The first reason should, in time, lead to a lower incidence of arbitration clauses—even those that are imposed, for all practical purposes, unilaterally—because they would not be paying for themselves. I would like to pause for a moment on the second reason, because the Supreme Court went against the grain in this area and issued a decision that tends to make arbitration a bit less popular. That decision was Hall Street Associates, L.L.C. v. Mattel, Inc.21

In Hall Street, the Court considered the question whether the parties to a contract (there, a lease) have the option of crafting a procedure that is a hybrid of arbitration and litigation. Normally, the choice is binary: either one is litigating in court, using court procedures, and taking advantage of whatever appellate review opportunities exist; or one is engaged in arbitration, in which court involvement is severely limited by the grounds for confirmation, vacatur, or modification listed in FAA sections 10 and 11. The parties in Hall Street wanted the best of both worlds, and so they drafted an arbitration agreement with the following clause:

[t]he United States District Court for the District of Oregon may enter judgment upon any award, either by confirming the award or by vacating, modifying or correcting the award. The Court shall vacate, modify or correct any award: (i) where the arbitrator’s findings of facts are not supported by substantial evidence, or (ii) where the arbitrator’s conclusions of law are erroneous.22

In typical FAA review, courts definitely do not review the arbitrator’s findings of fact for correctness, whether under a substantial-evidence test or any other. Indeed, in the Seventh Circuit we have even eschewed review for “manifest disregard of the law,” on the theory that this does not appear in the FAA and that it is hard to give any clear meaning to it.23

Hall Street argued before the Supreme Court that the FAA’s procedural and substantive grounds for judicial confirmation or review of an arbitral award were nonexclusive, but the Court was not persuaded. Hall Street also argued that, if arbitration is a creature of contract (as all agree it is), then there is no reason why the parties should not be able to specify how far arbitration will go, and at what point the regular courts should re-enter the picture. Again, the Court wasn’t buying it. The central question was whether “the FAA has textual features at odds with enforcing a contract to expand judicial review following the arbitration,”24 and the Court concluded that it does.
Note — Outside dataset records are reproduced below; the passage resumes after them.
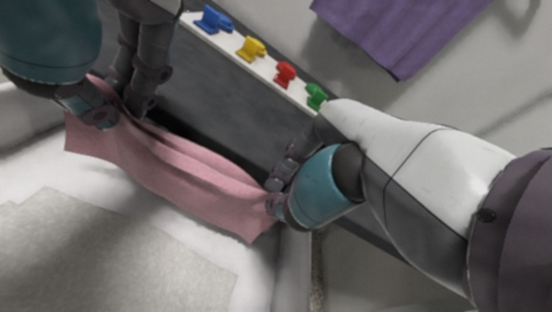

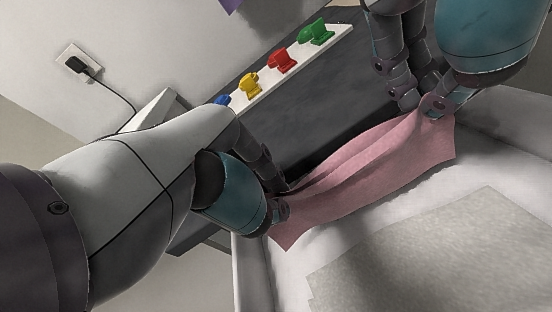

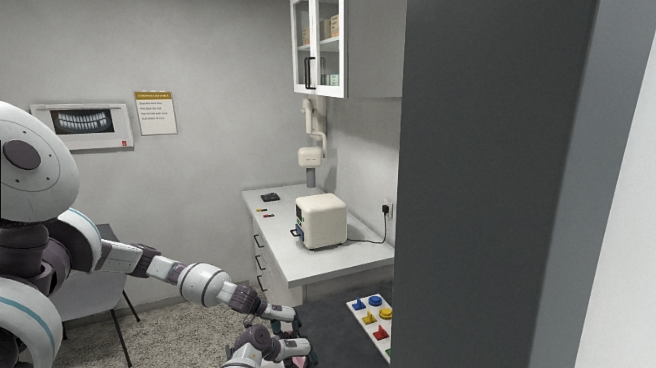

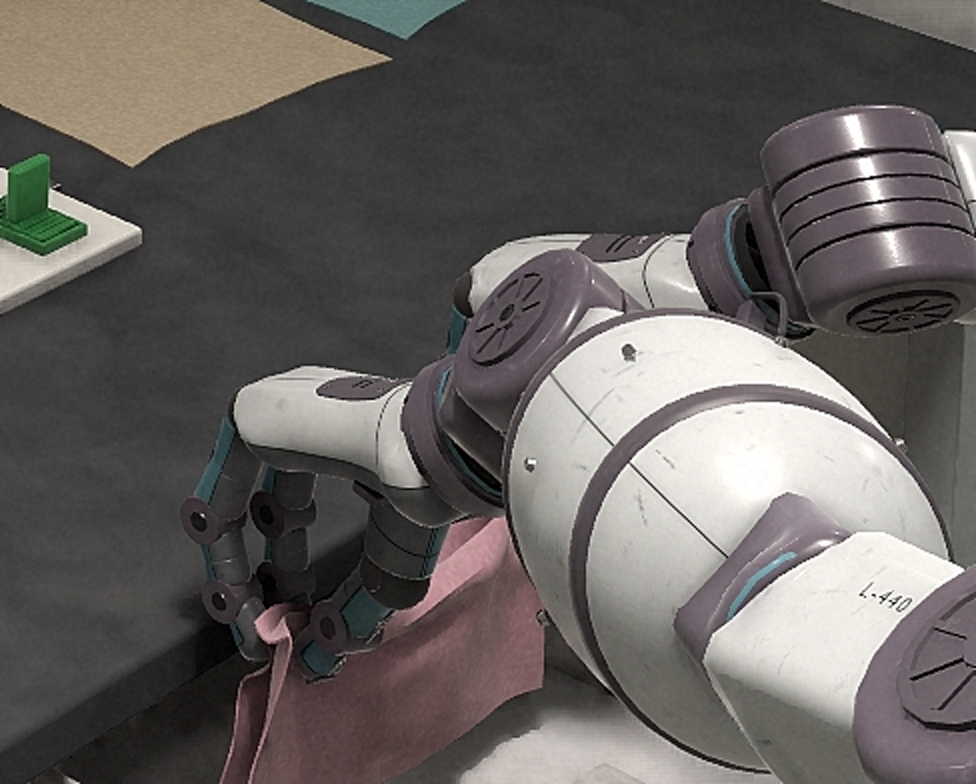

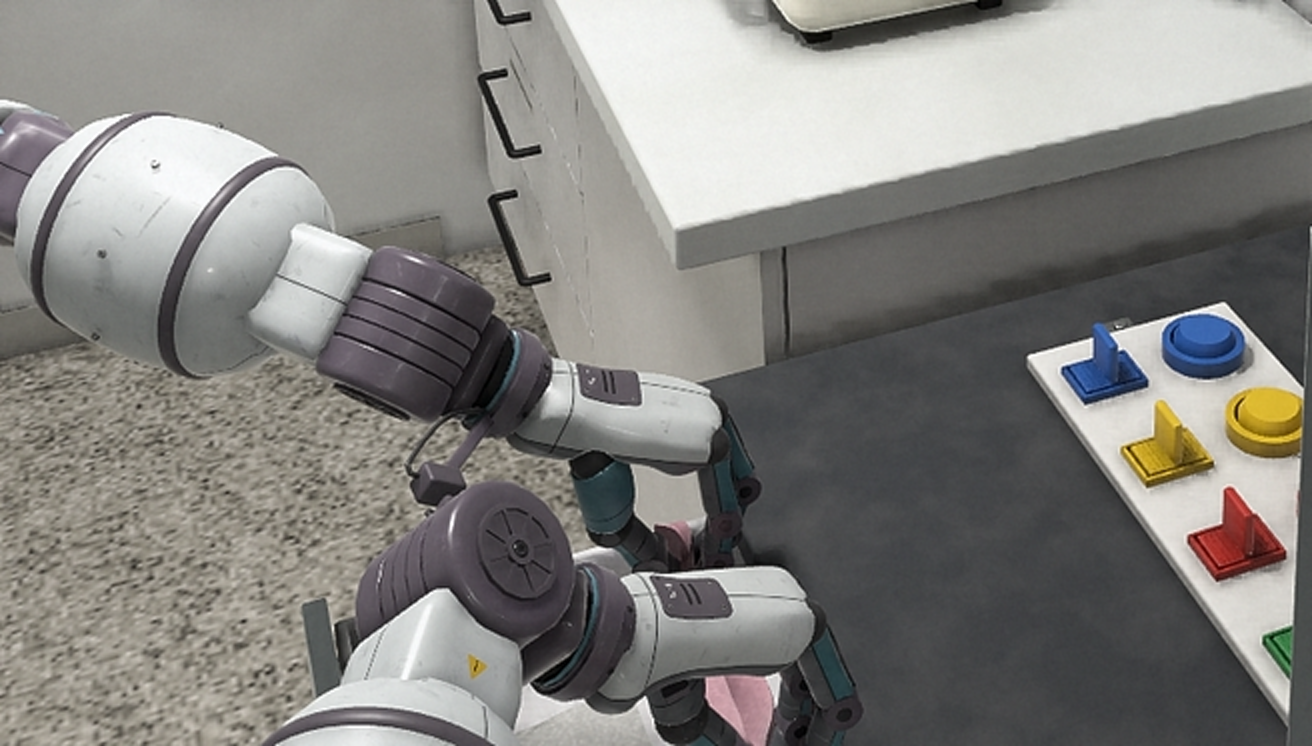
Everything listed in section 10 and 11 reflects extreme malfunctions in the arbitral process, and so once again the rule of ejusdem generis compelled a finding that “softer” flaws could not be corrected.
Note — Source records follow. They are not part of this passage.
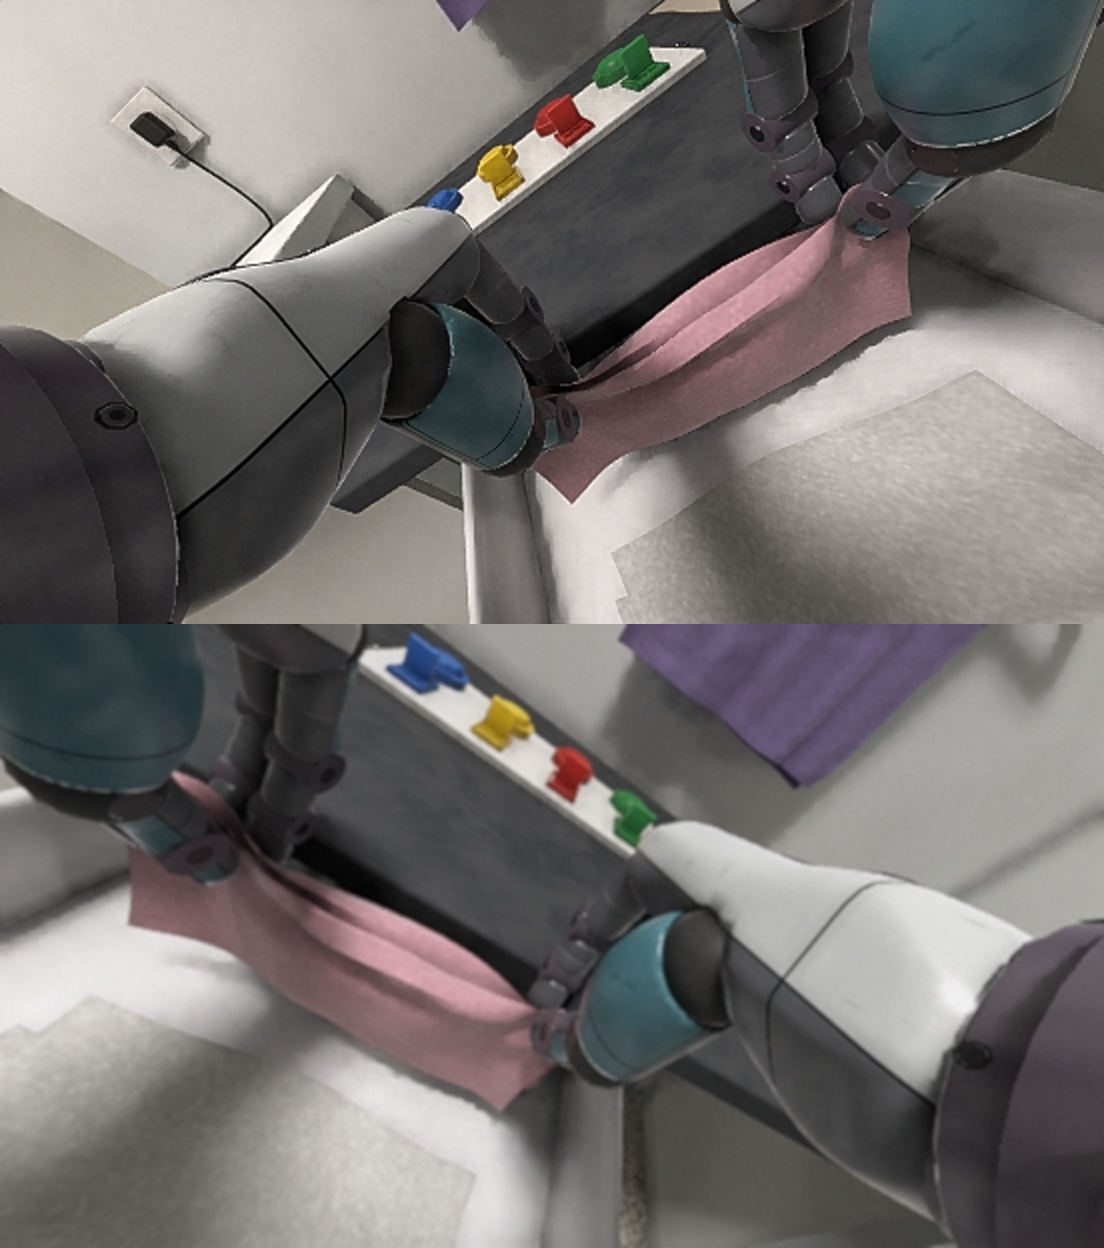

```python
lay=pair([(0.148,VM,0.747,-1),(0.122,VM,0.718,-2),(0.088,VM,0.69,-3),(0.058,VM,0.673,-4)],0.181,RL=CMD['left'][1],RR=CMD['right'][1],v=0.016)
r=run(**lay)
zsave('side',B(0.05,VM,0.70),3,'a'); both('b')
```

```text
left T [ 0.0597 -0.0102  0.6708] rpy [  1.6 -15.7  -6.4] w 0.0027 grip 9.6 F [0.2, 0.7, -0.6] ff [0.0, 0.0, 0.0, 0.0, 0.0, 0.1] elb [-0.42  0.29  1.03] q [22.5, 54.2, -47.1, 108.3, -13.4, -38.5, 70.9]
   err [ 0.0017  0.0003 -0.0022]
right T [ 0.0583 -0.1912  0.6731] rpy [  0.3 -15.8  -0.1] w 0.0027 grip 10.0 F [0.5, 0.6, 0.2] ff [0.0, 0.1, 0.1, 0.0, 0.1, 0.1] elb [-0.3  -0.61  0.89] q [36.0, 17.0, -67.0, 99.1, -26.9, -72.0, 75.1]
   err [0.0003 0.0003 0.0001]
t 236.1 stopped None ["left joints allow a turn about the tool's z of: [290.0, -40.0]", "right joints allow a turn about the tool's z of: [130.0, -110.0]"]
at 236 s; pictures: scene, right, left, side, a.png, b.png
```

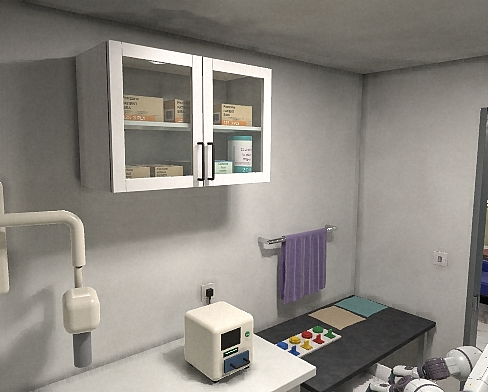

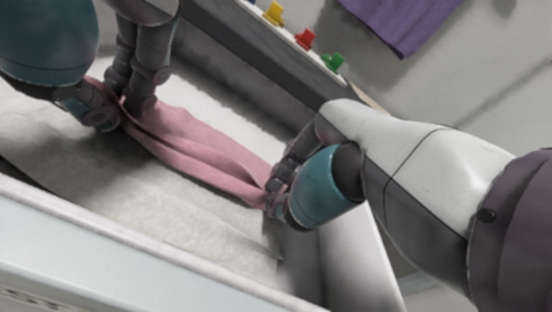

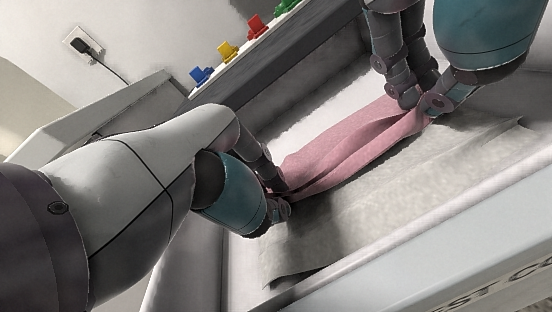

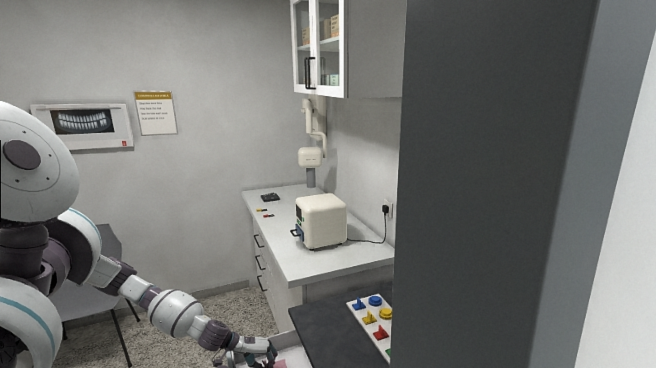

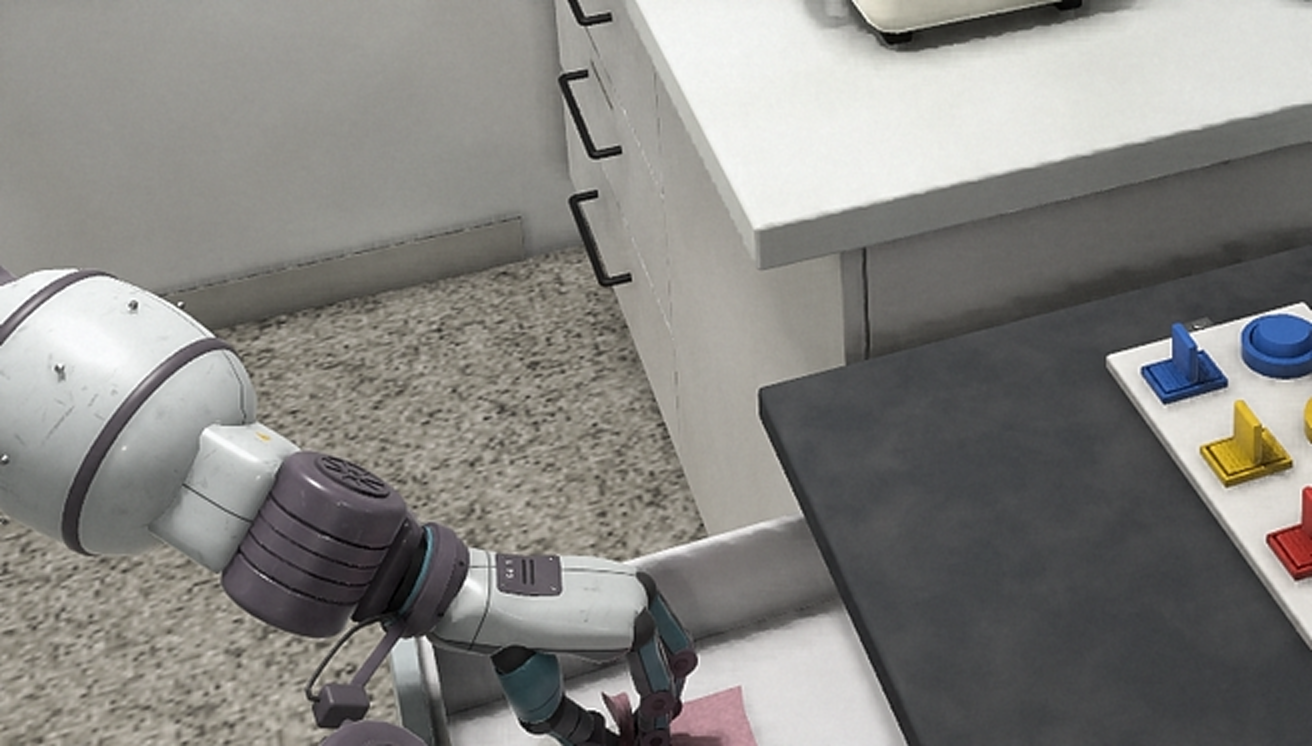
By erecting such a high wall between arbitral and judicial procedures, the Court may well have been respecting the language of the FAA. But it also appears to have caused some parties to re-think the desirability of arbitration, given the attractiveness of the option of a second bite at the apple. Some have turned to mediation in lieu of arbitration; others may be litigating. Many, of course, are still arbitrating. For that reason, courts have also been called on to consider restrictions on the arbitral process itself. The restriction that has received the most attention is the one to which I now turn: class or collective arbitration. I mention this as a lead-in to a recent decision of the Seventh Circuit—one that I happened to author.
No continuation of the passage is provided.